Breaking News: Richard Flanagan won the 2014 Man Booker with his novel The Narrow Road to the Deep North.
This morning I listened to his interview with Guardian Books. The first thing that struck me was here was someone who actually spoke in perfectly formed eloquent sentences! But then I concentrated on what he had to say. This short extract from a longer interview awed me.
“Every book is just a crack diary of your soul for the time you write it. I don’t feel this book is any more or less personal than Gould’s Book of Fish.
I think you strive to find a form, a voice, that allows you to achieve a transparency between your soul and your words, but the great sin for a novelist, for any artist really, is to allow those forms to become fixed and permanent because your soul is constantly in flux, and to use the same tropes, the same voice, the same style is inevitably then to be using something that once told a truth but which becomes a lie, and at that point you’ve cheated your reader. So as your soul constantly moves so must the forms you employ. So stylistically, in terms of its subject matter, it is entirely different from Gould’s but it’s true to the same sense that I have that writing is essentially about seeking to discover within your own soul, the universe – you know, all people, all things, the living and the dead – and finding through the story, the character, the way of communicating the incommunicable things we all carry within us.”

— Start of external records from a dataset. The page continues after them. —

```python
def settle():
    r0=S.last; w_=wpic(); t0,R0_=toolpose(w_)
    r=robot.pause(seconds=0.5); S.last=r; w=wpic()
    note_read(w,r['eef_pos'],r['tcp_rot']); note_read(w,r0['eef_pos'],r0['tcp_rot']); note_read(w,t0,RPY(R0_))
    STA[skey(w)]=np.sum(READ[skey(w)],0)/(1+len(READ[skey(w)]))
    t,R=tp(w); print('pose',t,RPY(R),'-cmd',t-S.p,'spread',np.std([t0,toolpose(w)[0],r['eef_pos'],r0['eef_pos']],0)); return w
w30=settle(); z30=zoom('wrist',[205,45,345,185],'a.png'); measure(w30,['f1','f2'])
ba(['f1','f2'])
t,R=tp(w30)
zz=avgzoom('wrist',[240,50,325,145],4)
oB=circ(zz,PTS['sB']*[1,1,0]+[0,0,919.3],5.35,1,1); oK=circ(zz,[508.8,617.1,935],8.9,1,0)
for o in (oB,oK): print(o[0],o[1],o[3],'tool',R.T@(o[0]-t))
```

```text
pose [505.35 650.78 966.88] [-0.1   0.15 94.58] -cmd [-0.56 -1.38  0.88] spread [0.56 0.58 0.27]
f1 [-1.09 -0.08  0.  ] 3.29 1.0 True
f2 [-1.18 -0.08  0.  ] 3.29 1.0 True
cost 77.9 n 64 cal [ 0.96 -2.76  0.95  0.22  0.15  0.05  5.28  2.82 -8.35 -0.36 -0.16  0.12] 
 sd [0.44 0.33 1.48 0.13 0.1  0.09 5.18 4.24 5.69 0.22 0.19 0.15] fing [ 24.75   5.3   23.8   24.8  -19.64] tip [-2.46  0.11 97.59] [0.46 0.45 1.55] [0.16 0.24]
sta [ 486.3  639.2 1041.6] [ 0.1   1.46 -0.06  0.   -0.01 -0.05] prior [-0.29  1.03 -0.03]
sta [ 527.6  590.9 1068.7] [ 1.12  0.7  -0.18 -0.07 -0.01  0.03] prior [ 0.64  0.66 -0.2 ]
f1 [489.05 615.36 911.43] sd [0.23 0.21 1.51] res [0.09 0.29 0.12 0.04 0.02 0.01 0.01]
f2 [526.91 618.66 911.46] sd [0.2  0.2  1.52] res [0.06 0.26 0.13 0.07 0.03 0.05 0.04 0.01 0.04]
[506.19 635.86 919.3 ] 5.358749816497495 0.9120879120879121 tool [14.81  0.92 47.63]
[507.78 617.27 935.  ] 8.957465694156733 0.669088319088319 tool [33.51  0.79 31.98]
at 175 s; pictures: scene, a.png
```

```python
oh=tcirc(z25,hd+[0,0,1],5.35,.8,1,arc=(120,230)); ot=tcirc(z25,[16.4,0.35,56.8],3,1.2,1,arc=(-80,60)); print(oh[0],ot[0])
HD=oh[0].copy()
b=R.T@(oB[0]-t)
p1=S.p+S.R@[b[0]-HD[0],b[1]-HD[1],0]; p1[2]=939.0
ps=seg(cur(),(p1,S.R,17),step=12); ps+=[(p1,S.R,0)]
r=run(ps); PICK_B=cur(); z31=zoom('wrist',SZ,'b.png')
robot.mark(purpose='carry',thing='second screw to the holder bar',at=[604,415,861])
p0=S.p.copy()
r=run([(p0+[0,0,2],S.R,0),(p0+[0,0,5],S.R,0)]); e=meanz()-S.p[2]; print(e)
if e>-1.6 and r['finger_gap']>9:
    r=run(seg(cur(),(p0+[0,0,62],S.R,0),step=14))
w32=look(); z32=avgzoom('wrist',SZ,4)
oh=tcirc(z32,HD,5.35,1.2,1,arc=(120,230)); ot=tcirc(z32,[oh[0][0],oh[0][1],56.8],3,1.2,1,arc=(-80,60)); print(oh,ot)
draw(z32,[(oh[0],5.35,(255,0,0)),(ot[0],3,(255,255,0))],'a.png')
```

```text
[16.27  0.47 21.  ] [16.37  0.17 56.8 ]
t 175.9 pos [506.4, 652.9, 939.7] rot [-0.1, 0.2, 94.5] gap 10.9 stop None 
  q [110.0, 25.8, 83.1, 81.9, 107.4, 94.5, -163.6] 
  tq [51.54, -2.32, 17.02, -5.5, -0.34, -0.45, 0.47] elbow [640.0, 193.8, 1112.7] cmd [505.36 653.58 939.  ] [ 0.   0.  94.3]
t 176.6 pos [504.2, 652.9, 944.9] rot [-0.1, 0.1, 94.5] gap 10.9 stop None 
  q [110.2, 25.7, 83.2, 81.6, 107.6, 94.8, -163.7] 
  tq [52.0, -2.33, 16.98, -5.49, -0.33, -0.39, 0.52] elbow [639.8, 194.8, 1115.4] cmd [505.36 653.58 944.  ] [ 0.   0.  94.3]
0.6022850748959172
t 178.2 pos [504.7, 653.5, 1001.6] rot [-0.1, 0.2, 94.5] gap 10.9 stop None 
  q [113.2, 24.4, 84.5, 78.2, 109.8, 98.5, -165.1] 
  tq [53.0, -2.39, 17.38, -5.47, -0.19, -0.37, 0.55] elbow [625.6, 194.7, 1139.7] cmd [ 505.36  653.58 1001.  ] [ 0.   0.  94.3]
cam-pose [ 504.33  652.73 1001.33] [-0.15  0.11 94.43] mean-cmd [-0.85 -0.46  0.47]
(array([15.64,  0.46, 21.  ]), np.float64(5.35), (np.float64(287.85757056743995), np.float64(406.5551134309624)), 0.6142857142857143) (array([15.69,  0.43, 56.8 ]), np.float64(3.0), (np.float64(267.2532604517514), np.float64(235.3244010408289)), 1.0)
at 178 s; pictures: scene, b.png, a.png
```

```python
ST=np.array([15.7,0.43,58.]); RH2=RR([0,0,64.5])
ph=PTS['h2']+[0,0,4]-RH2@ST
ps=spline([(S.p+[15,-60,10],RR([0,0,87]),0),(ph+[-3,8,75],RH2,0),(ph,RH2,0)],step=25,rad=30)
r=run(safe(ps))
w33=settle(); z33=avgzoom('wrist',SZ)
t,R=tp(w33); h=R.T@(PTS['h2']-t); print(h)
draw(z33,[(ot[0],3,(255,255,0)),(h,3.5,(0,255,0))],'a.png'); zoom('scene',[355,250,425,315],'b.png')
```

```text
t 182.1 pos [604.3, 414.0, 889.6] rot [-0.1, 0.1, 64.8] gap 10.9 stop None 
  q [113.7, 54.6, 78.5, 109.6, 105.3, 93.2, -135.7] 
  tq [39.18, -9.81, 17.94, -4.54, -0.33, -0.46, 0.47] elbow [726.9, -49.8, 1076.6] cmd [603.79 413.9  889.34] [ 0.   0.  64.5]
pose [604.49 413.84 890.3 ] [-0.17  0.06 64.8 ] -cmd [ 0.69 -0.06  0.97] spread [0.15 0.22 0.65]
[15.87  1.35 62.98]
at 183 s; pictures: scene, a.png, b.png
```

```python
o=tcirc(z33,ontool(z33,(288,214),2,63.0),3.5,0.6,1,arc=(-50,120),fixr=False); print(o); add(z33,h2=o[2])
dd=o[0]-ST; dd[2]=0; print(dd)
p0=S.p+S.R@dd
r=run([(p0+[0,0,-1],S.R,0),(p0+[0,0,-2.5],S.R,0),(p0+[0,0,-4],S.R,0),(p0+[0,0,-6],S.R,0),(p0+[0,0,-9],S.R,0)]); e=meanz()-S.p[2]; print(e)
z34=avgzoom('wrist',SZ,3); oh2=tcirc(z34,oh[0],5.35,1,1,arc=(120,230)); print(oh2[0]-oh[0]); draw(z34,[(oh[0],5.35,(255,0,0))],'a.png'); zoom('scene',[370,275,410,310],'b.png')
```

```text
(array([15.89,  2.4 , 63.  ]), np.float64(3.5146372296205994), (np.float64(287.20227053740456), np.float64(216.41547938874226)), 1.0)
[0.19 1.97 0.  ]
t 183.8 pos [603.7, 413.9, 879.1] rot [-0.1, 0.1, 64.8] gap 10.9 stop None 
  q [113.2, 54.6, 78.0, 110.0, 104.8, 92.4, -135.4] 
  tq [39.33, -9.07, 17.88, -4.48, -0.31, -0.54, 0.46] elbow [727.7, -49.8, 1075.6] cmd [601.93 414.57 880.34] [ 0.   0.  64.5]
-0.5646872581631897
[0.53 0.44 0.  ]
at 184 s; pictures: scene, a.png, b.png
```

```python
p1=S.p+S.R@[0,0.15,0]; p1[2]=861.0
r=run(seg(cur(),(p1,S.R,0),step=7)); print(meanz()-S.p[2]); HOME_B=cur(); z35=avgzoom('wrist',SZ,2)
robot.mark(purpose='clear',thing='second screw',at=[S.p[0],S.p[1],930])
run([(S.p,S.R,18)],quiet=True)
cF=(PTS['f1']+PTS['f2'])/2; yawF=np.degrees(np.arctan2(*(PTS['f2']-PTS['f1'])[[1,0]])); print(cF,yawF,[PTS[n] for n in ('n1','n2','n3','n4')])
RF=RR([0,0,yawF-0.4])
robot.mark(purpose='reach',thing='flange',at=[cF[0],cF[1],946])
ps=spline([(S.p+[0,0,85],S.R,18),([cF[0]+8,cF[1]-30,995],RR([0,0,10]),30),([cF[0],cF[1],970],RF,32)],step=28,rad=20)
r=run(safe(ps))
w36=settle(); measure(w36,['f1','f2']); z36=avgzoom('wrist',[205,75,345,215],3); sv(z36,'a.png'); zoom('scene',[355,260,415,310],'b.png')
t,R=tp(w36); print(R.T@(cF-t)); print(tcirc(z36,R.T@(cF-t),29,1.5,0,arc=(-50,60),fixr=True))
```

The rest of the interview can be heard here. Critics Alex Clark and Stuart Kelly discuss the results of the Man Booker before Richard Flanagan reads from The Narrow Road to the Deep North and then answers questions on how he came to write it.
Often when I read or hear a piece of wisdom it resonates with me in such a strong manner that I can’t help but feel I was the sole intended recipient. The segment of the interview that you have shared here, Karen, represents just such an occasion because it crystallises and clarifies exactly what I was thinking/feeling while I was writing my last short story. Now I realise that it is ‘a lie’ – and I have some work to do to remove the veils between my soul and the words I write in future. So pleased you posted this.
That is exactly how I felt about the extract, Diana. And you’ve expressed it so well. Thank you.
Thanks for sharing this Karen, I’ve just listened to the interview. I was very moved by his words and in awe of his insight into his own soul and writing; as if they are one and carry all things. “… the living and the dead …” Passionate words from a deserved winner.
Isn’t it a great interview, Maree? He had such an fascinating way of expressing that connection between his soul and writing. I was awed by his insight, too. Thanks very much for your comment.